Proyecto de vivienda muy condicionado por los alineamientos y retranqueos exigidos en la normativa urbanística, debido a la forma de la parcela, que presenta un trazado y perímetro muy irregular. La edificación propuesta, además debe respetar las distancias mínimas de seguridad exigibles con respecto al tendido eléctrico que atraviesa la propia finca. El resultado es que el suelo edificable correspondiente a la parcela se reduce exactamente a la actuación realizada en planta de Proyecto, sin posibilidad de ampliarse en ninguna otra dirección.
Volumétricamente la vivienda se concibe como dos prismas que se unen a través del espacio común del vestíbulo, permitiendo una conexión visual directa con el fondo de la parcela a través del mismo. Espacialmente presenta un funcionamiento interesante, separando claramente los dormitorios del resto de la casa, y jugando con dobles alturas en el salón y en el vestíbulo, sobre los que penetra la luz de manera indirecta, sorprendiendo de manera grata al usuario.
El salón-comedor y la cocina se organizan en planta baja en el prisma más meridional. De este modo, se consigue que la cocina disfrute del sol naciente y el salón-comedor se vincule más con el Sur y las tardes de poniente. La cocina, además se sitúa en posición de observadora respecto a la aldea, mientras que el salón-comedor se refugia en la parte más íntima de la parcela con vistas hacia el fondo de la misma.

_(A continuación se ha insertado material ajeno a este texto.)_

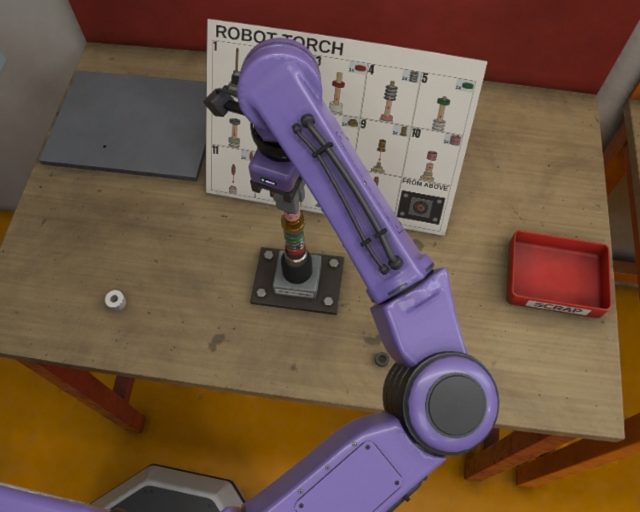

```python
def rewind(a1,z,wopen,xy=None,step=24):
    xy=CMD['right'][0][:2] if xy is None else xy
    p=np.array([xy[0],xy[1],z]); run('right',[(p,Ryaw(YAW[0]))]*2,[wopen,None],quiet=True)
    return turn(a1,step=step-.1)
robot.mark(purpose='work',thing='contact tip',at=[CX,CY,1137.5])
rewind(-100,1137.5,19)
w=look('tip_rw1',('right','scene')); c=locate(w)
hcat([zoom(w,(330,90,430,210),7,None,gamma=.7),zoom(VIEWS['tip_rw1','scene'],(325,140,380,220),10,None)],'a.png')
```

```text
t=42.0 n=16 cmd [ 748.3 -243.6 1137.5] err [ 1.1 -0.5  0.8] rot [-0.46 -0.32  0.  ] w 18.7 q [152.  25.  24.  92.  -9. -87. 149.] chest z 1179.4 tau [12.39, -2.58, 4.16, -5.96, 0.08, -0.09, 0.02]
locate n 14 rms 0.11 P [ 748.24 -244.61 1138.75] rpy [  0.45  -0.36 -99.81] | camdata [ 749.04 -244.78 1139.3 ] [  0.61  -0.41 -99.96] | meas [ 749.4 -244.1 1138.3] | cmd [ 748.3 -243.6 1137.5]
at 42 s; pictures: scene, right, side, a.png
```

El vestíbulo es la principal pieza organizadora de esta vivienda. Se concibe como un elemento central, permeable y profundo que, además de distribuirnos a las distintas estancias, posee un elemento sorpresa: la escalera de acceso a planta primera. Una escalera metálica de diseño, abierta y diáfana, cuyo primer tramo sin tabicas es el único elemento perceptible de la misma desde la entrada a la vivienda. Para acceder al segundo tramo, será necesario atravesar una puerta “oculta” en el muro de carga, que nos conducirá a un cajón interior con peldañeado de chapa plegada, cuyo volumen sobrevuela el mobiliario de televisión del salón-comedor, formando parte integrada de la decoración de dicho espacio.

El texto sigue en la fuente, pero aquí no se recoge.